Tic came over to lay under the table between them, and laid his head on her feet.
“They reacted quickly because it fit the pattern. It still does because no trace. None. They did track down a woman who’d gone into the tattoo parlor in the same shopping center about a half hour before Preston would have closed the shop. She didn’t see anyone, didn’t see a white van. She thinks she might have seen a black one.”
“And you’re thinking they might have had it painted after the last abduction.”
She shrugged. “Not in any of the companies I’ve contacted. Witnesses aren’t always reliable. Somebody swears the car was a red compact, somebody else swears it was a blue sedan.”
Though she hadn’t finished the first, Nash put another slice on her plate. “You can handle two. Now tell me what you think.”

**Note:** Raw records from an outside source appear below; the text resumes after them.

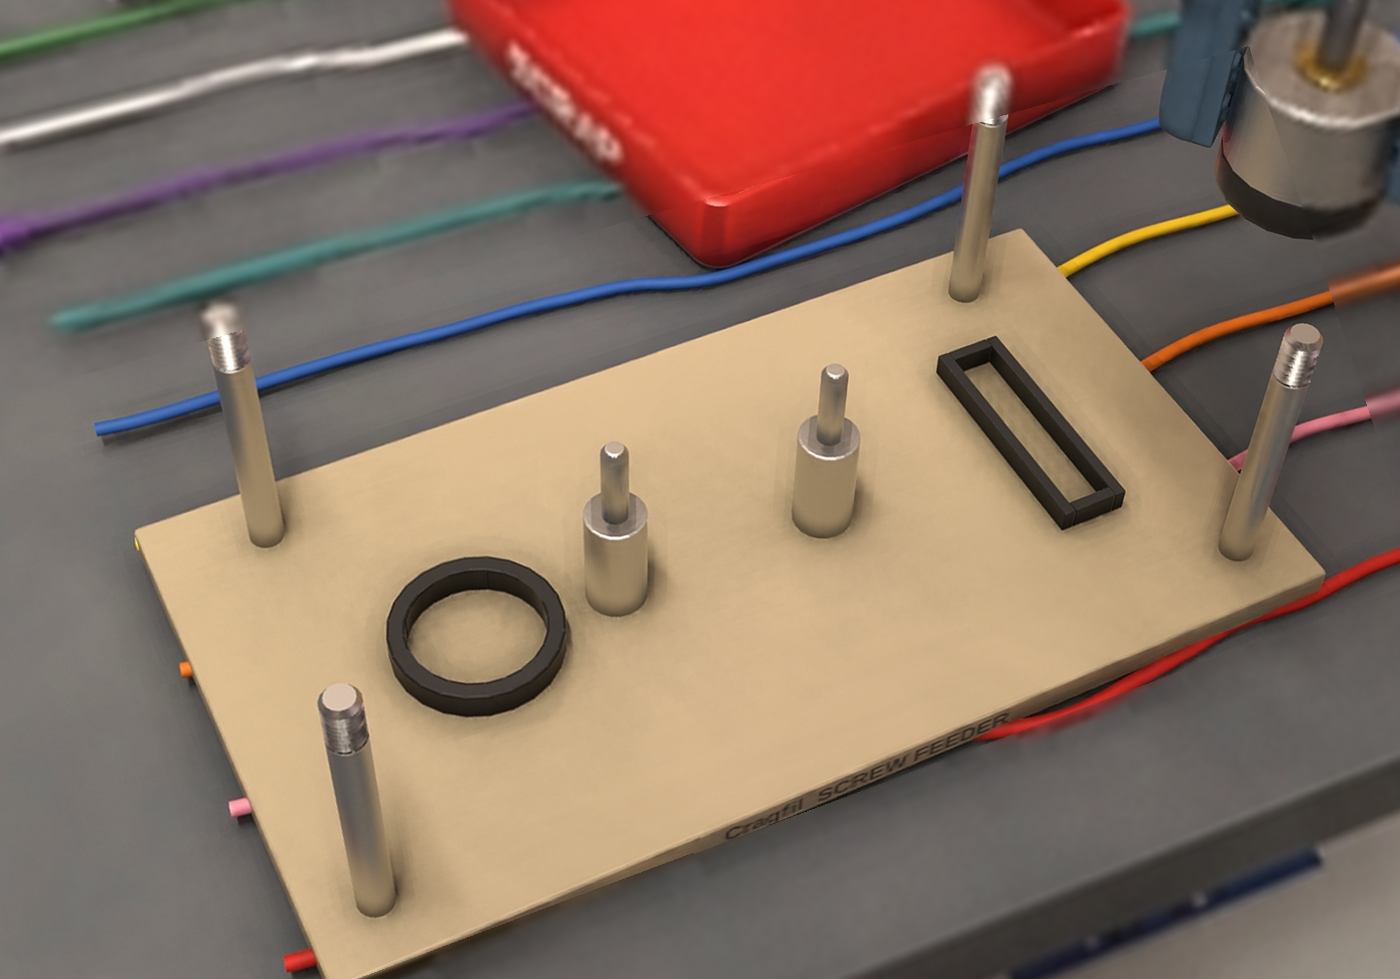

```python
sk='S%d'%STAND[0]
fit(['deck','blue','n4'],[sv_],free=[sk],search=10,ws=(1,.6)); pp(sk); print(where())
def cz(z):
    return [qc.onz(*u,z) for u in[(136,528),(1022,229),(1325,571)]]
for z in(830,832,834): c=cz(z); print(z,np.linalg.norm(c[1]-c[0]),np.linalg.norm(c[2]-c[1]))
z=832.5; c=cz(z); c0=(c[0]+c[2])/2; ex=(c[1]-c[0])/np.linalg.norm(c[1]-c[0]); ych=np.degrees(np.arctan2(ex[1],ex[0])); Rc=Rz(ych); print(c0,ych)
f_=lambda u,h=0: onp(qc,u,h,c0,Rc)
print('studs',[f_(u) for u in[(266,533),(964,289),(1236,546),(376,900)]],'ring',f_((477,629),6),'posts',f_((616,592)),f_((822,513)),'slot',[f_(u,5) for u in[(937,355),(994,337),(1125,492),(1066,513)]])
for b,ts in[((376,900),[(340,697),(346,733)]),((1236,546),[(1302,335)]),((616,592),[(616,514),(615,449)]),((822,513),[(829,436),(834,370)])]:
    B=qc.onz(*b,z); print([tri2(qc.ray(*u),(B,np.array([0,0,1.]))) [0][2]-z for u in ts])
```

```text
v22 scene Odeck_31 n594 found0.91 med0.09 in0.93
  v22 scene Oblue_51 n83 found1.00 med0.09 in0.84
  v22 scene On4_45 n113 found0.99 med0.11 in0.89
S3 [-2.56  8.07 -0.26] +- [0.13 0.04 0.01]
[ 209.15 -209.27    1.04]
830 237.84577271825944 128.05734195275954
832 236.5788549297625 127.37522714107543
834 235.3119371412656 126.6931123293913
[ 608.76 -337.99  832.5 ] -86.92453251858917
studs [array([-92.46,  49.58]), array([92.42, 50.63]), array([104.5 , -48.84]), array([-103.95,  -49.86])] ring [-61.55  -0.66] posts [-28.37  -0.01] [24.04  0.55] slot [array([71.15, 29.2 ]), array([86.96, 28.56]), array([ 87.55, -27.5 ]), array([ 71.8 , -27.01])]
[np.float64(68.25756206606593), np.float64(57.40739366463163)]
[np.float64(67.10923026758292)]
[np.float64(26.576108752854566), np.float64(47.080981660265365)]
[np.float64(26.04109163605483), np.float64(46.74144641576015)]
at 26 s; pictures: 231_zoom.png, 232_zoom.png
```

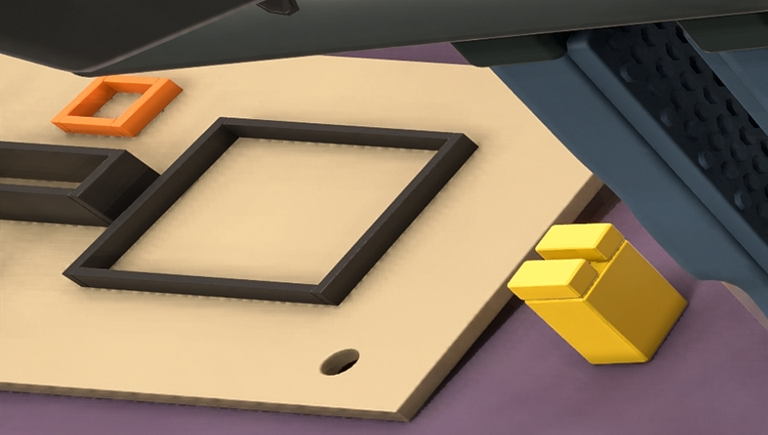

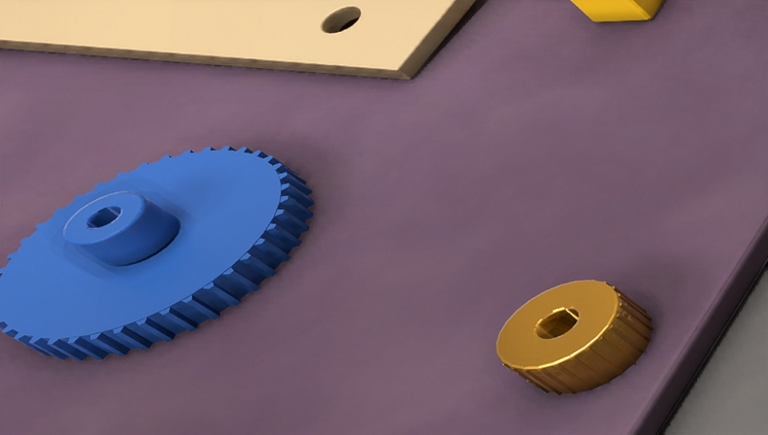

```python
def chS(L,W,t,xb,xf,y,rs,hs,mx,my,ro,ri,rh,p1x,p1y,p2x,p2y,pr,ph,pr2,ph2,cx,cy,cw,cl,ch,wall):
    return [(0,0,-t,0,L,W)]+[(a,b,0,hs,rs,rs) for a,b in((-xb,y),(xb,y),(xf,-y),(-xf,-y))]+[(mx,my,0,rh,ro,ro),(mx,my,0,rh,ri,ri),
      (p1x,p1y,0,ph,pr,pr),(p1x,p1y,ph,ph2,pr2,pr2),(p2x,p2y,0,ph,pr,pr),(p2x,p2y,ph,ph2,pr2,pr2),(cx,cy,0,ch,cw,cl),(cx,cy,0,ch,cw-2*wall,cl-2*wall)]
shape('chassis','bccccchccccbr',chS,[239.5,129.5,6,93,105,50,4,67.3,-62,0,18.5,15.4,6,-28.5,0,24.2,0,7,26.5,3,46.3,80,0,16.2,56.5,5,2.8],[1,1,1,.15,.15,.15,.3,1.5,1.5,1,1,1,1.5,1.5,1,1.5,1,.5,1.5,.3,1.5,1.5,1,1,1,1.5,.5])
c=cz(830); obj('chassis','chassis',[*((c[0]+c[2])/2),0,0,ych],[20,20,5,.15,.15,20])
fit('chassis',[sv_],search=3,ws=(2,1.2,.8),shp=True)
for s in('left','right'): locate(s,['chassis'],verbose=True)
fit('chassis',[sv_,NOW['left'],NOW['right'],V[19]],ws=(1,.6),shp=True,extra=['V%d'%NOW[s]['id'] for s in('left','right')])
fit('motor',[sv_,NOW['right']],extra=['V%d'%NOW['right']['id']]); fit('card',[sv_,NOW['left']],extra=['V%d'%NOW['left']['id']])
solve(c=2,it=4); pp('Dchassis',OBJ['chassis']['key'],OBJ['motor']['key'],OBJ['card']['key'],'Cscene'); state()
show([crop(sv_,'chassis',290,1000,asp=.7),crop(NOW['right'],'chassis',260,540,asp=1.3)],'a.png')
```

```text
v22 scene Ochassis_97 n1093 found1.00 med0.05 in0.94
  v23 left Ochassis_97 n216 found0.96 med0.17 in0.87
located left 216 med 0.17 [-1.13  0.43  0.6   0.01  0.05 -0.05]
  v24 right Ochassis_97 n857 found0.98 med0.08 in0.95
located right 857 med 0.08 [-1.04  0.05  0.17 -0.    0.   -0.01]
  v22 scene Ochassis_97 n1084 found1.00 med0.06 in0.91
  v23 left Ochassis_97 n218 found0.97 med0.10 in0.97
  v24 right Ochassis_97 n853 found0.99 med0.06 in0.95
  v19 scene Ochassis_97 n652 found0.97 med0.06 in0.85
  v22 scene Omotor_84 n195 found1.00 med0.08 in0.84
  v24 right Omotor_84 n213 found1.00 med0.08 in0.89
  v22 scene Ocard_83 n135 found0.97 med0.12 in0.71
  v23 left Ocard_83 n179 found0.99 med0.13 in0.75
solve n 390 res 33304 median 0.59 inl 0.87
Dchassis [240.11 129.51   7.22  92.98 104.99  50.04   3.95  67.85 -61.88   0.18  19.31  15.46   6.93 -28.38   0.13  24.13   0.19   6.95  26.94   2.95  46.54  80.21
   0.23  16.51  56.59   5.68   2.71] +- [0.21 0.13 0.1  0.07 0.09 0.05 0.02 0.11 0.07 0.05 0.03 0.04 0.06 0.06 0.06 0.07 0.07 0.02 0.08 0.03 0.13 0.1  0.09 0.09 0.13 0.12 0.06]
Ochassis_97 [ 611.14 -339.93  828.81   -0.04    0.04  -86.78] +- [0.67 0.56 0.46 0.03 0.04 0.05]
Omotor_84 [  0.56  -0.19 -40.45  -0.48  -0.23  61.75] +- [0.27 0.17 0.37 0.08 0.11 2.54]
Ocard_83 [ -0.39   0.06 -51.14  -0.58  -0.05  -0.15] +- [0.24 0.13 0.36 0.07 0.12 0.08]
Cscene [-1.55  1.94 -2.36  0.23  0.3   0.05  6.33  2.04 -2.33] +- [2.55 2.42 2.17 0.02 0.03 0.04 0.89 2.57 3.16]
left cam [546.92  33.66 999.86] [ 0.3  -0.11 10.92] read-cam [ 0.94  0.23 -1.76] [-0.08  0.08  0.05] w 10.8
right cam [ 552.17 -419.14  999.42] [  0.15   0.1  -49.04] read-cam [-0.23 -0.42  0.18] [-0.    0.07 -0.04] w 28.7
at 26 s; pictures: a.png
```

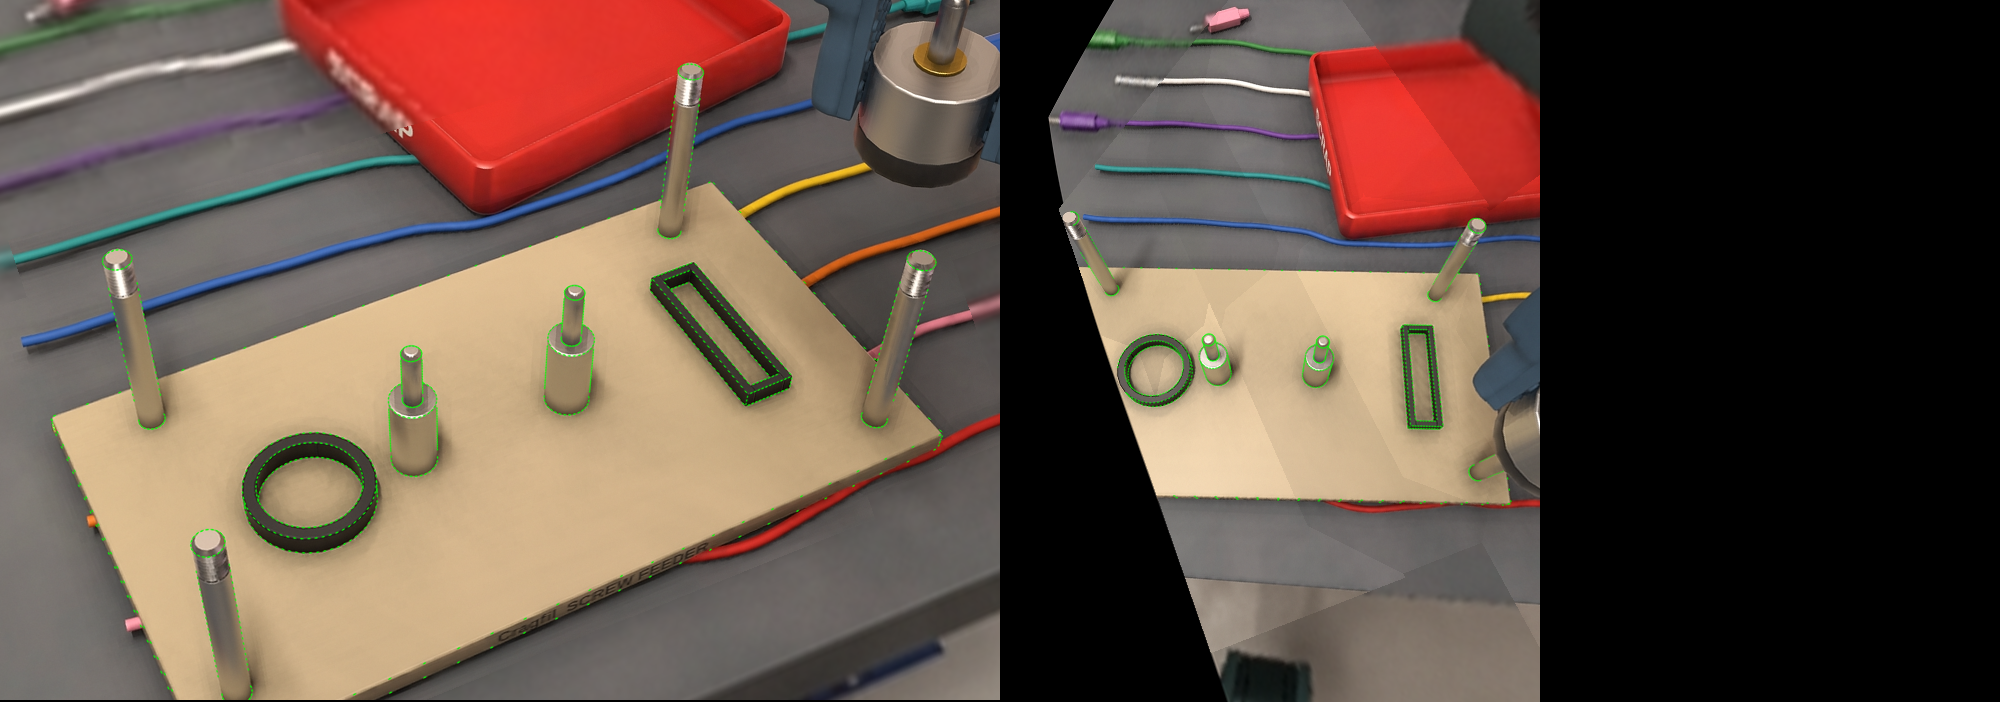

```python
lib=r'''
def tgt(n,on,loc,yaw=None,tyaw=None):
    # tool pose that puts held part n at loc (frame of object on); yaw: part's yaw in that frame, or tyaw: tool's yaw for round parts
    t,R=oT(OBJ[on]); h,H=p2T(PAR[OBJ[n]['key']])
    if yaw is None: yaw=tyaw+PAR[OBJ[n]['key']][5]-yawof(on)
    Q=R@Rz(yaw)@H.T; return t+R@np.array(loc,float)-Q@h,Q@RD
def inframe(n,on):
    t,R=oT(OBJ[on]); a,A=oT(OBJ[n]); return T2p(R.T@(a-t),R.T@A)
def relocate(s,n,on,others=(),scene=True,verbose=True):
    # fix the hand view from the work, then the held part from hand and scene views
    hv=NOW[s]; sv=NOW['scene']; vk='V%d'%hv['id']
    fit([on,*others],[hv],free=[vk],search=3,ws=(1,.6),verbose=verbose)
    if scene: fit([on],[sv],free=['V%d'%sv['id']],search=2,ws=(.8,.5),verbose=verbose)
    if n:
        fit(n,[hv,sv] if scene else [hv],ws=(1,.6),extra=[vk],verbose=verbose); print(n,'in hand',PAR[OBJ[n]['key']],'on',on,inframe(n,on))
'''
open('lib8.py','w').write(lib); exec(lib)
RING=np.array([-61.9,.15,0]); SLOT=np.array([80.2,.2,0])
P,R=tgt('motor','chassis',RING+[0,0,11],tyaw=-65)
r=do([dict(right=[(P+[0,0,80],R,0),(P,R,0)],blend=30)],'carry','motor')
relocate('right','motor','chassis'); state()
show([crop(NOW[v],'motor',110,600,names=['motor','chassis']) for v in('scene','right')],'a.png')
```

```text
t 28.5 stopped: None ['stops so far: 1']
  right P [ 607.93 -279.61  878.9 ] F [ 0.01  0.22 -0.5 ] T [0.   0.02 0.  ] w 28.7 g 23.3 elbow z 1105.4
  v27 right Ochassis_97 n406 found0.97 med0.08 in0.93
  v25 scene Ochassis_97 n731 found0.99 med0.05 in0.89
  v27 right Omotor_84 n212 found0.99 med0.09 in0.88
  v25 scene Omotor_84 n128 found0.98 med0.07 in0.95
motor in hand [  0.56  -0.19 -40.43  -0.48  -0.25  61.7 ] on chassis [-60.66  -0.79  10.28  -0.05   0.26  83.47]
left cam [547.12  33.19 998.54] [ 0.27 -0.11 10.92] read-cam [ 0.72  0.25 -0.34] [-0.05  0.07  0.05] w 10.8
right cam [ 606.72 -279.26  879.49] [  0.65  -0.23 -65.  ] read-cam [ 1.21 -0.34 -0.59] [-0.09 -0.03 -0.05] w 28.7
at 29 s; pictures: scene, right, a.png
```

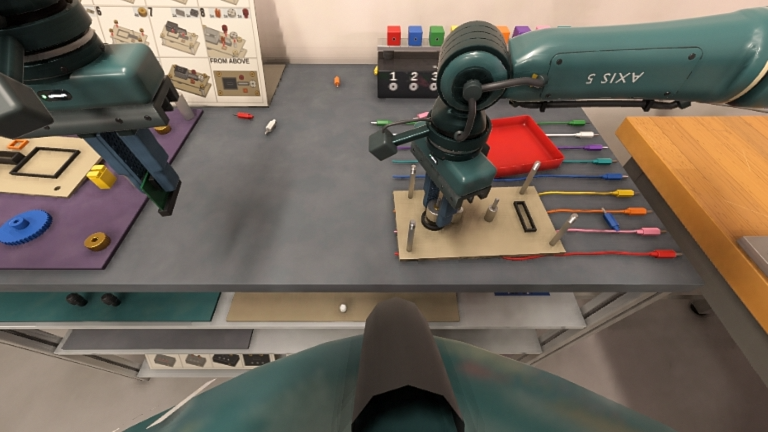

“I think Zach Tarrington was in that white van in the hotel lot when Rusk came out. And the people who took him knew or feared his coworker would remember it. They could’ve taken it out of the area to have it painted, or done it themselves. And I think…”
She picked up the half-finished slice.
“I should say the investigators think, and I agree, whoever’s doing this most likely works in a hospital, either medical or support staff. Somebody who’s found a way to access records. The missing didn’t all go to the same hospital, so they’ve found a way. Some of the missing’s accidents were reported—police reports, articles—so that’s another way.”
“But you’re not thinking cop?”
“Can’t rule it out, but again, different jurisdictions. And as far as where the abductors might be, Western Maryland, over into West Virginia, and up into Pennsylvania.”
“A lot of ground to cover.”
“Which helps them. If they don’t kill the abductees immediately—and why would they? There’s no gratification in that. They have to have a house, remote enough or secure enough to take people, hold them for however long as they do. It could be hours, days, hell, weeks. And they need a way to dispose of the bodies.”
She considered as she ate.
“Digging graves in this area over the winter? No easy feat.”
“Not impossible,” he pointed out, “with the right equipment.”
“No, not impossible. Maybe they have access to a backhoe, maybe one of them works with heavy equipment. Or a funeral home, a crematorium.”
Whether she knew it or not, Nash observed, she’d started to relax a bit.
“You’d have considered those angel-of-death types who decide instead of healing to kill patients.”
“They weren’t patients.”
“At one time they were. But they survived. Something like that—looking for follow-through? Religious fanatics against medical intervention?”
She studied him over a sip of Coke. “You’ve been thinking about this, too.”
“I guess I have.”
“Those are angles, and they’re taking a look there. Lori Preston’s abduction has the FBI taking an interest, and they’ve done or are doing a profile. I have to wait to be brought into that loop.”
“Will you be?”
“I think so. They’ll take a look at me.”
Nash stared at her. “As a suspect? That’s bullshit.”
“Not entirely. I’m alive due to that medical intervention, I’m law enforcement, I live in the area. I’d look at me. I’d clear me, of course, but I’d look.”
“You didn’t live in the area when the first two—ones youconnected—went missing. And were barely out of the hospital when Janet Anderson got snatched.”
“Yes, the first two happened before I was shot, before I moved back, but I have roots in the area, I pushed for information on Anderson, and I dug up—so to speak—the first two victims.”
“Okay, you convinced me. They’d better lock you up.”